Ван и Сандэнс уставились на Бутча, ожидая его ответа. Бутч, весь залившись краской, отвечал:
– Я.
– Что ж, мистер Туссейнт… – Бутч не стал его поправлять, хотя Ван и хихикнул, подметив ошибку. – Мне жаль, но у вашей жены случился выкидыш. Срок был еще небольшой, двенадцать недель или около того. С неделю у нее будет кровотечение, как обычно во время месячных.
– Это еще что за напасть? – пробормотал Сандэнс.
Ван недоуменно взглянул на Бутча, но доктор, не обратив на них никакого внимания, уже пустился в профессиональные рассуждения, объяснил, каков его прогноз и какое лечение он назначил, словно не замечая, что перед ним сидят растерянные, ничего не понимающие мужчины.
– Я оставил ей лауданум, на случай если будут боли, но ей уже лучше. Выкидыш на раннем сроке мало отличается от обычных месячных. Тело знает, что делать. Порой женщина даже не успевает понять, что беременна. Думаю, она очень скоро поправится. Худшее позади. – Он рассеянно похлопал Бутча по руке, явно не переживая на его счет. – Мне жаль, приятель. Это всегда неприятно, и она, конечно, погрустит. Но она довольно молода. Уверен, у вас будут еще дети.
Сказав все это, доктор ушел обратно к себе, сунув в руку Бутчу счет за свои услуги. В кухне повисла тишина.
Дверь с заднего двора шумно хлопнула, и вошла Эмма с корзиной белья. Едва взглянув на их ошарашенные лица и на счет от врача, она тяжело вздохнула:
– Неужто этих врачей не учат уму-разуму? Уж лучше бы я акушерку вызвала. И ведь стоило мне всего на минутку отлучиться!
Огастес вскочил и рванулся к лестнице, зовя мать. Сандэнс выбросил руку и ухватил его за подол рубашки, проявив куда больше сообразительности, чем ожидал от него Бутч.
– Огастес, твоя мама спит. Прекрати вопить, – сказала Эмма. – Ей нужно хорошенько выспаться, и ты лучше не мешай. После ужина она с радостью послушает, как ты провел день.
Сандэнс усадил Огастеса обратно на стул, с которого тот вскочил:
– Садись, Огастес. Я готов к реваншу. Честно сказать, я думаю, что ты просто трусишка, шулер желторотый! И Ван тоже так считает.
– Я не шулер! – выкрикнул Огастес, попавшись в ловко расставленную ловушку. – Мне просто везет. Как папе!
Бутч дернулся от неожиданности, а Ван весело присвистнул:
– Докажи-ка нам, племяш, что ты и правда везунчик!
– Играем партию. Прямо сейчас, – мрачно объявил Сандэнс. – До ужина еще есть время.
– Но не слишком много, – возразила Эмма. – До ужина пятнадцать минут. Для тебя, Огастес, я приготовила кое-что особенное. Думаю, это вдохновит тебя на новые стихи. А с вами, мистер Солт, я хотела бы поговорить насчет платы. Вы не возражаете? Вы заплатили мне до конца недели. Хотите остаться еще на неделю?

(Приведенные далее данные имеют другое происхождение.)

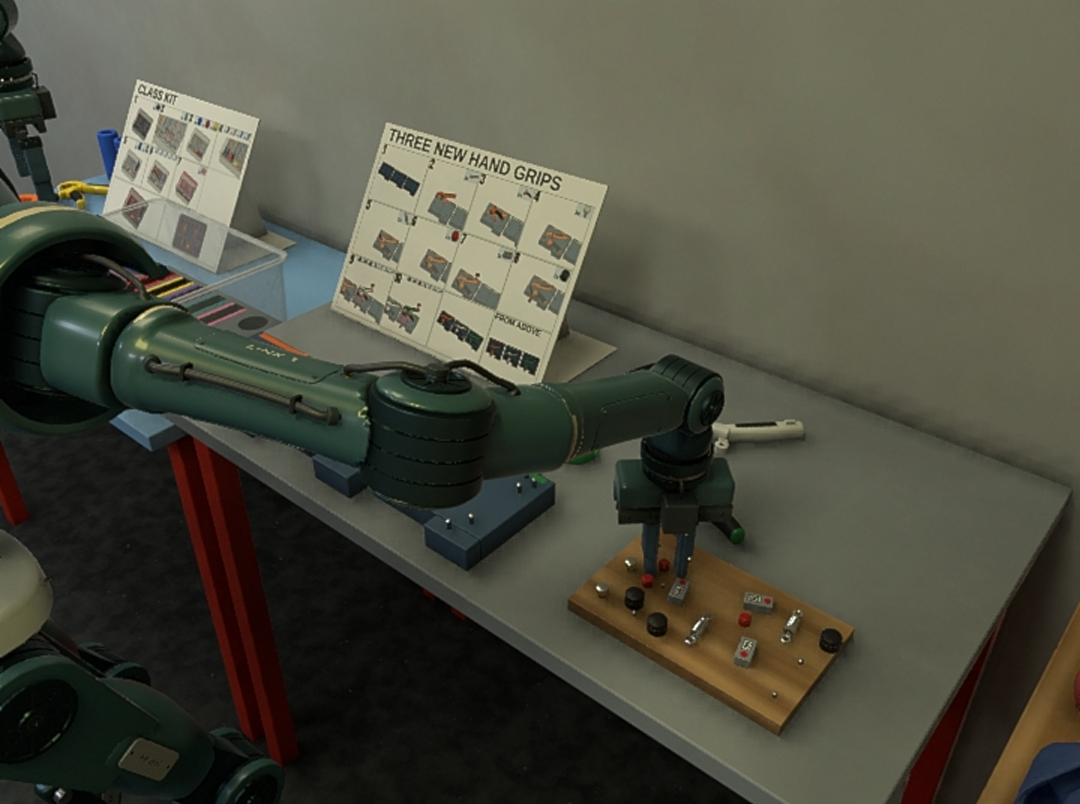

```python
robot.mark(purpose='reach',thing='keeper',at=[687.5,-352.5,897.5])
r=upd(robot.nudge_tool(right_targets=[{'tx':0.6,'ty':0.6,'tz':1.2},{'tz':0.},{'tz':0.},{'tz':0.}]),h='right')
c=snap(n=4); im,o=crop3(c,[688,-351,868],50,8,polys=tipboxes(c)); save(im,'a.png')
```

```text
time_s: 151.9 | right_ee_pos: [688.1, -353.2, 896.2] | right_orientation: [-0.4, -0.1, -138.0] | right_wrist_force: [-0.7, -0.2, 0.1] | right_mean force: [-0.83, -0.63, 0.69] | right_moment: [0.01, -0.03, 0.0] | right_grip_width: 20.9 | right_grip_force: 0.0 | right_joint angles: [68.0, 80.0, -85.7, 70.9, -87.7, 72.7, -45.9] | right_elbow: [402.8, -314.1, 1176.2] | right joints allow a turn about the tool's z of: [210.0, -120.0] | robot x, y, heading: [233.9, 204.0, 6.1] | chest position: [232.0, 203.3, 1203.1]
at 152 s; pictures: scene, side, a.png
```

С этими словами Эмма вышла из комнаты и на ходу подмигнула Бутчу. Он последовал за ней, оставив Огастеса в сомнительном обществе двух бандитов, уже перемешивавших колоду карт.

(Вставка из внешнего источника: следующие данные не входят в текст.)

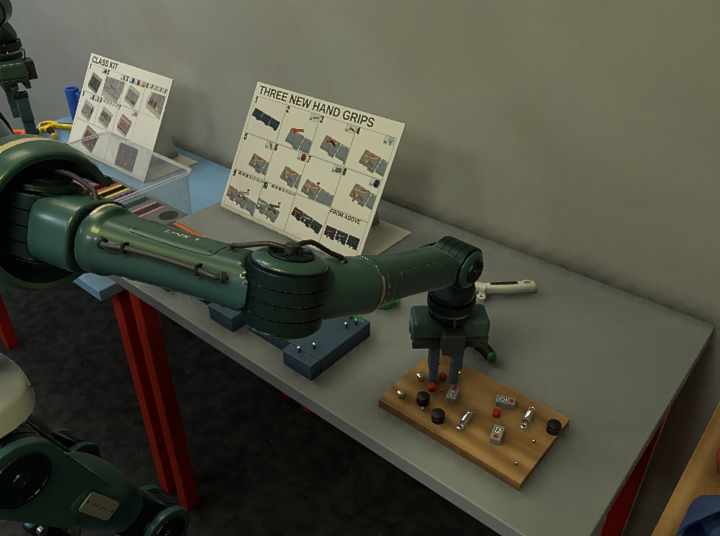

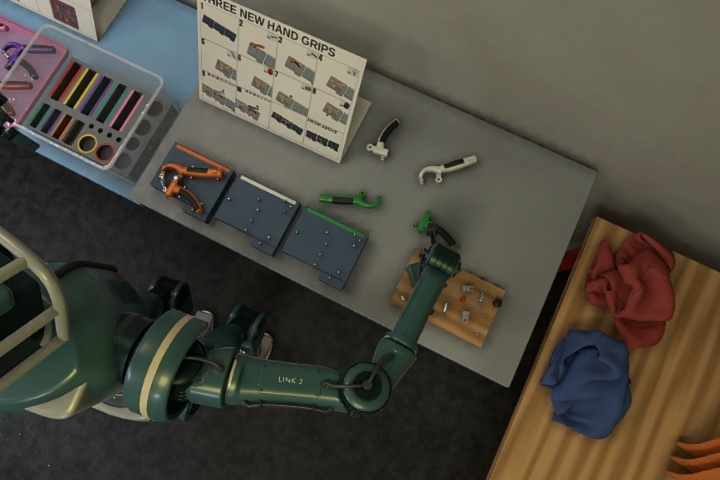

В прихожей Эмма повернулась к нему, взяла у него счет от врача, проглядела и объявила, что в нем все верно.
– Доктор Ласо не слишком обрадовался вызову, но я рада, что он сегодня был здесь. Он меня успокоил, к тому же, хотите верьте, хотите нет, манеры у него самые обходительные.
– Миссис Харви, Джейн в порядке? – спросил Бутч.

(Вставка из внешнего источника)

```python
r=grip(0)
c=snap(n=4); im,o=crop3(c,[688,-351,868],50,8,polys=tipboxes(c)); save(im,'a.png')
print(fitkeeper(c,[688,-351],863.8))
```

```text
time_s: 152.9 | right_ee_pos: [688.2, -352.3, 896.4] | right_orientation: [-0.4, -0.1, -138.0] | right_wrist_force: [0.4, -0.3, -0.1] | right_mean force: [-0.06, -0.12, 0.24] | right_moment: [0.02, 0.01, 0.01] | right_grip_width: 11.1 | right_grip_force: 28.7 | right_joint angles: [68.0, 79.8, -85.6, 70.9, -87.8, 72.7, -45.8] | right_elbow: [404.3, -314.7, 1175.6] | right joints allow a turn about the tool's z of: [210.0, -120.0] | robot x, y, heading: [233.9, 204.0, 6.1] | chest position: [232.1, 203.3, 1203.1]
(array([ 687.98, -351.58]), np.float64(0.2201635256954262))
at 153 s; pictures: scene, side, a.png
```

– Когда я этим утром зашла проведать вашу жену, она оттирала кровь с пола в ванной. Еще она собиралась замочить в холодной воде свою ночную рубашку и простыни. Правда, их вряд ли получится отстирать. Мне сразу показалось, что что-то не так. Я отправила к ней доктора, и он немедленно ее осмотрел. Это было еще утром. И все же, как только вы вернулись, он поспешил к вам со счетом! – И она покачала головой.
– Миссис Харви, – нетерпеливо перебил ее Бутч. Тревога брала верх над его обычным терпением.
– С ней все в порядке, мистер Солт. Она весь день отдыхала. Она не слишком-то обрадовалась, что я прислала врача, но я должна была убедиться, что она не истечет кровью у меня в доме.
– У нее был выкидыш? – Слова, вырывавшиеся у него изо рта, звучали как-то неправильно, словно он пробрался туда, куда ему нельзя было заходить.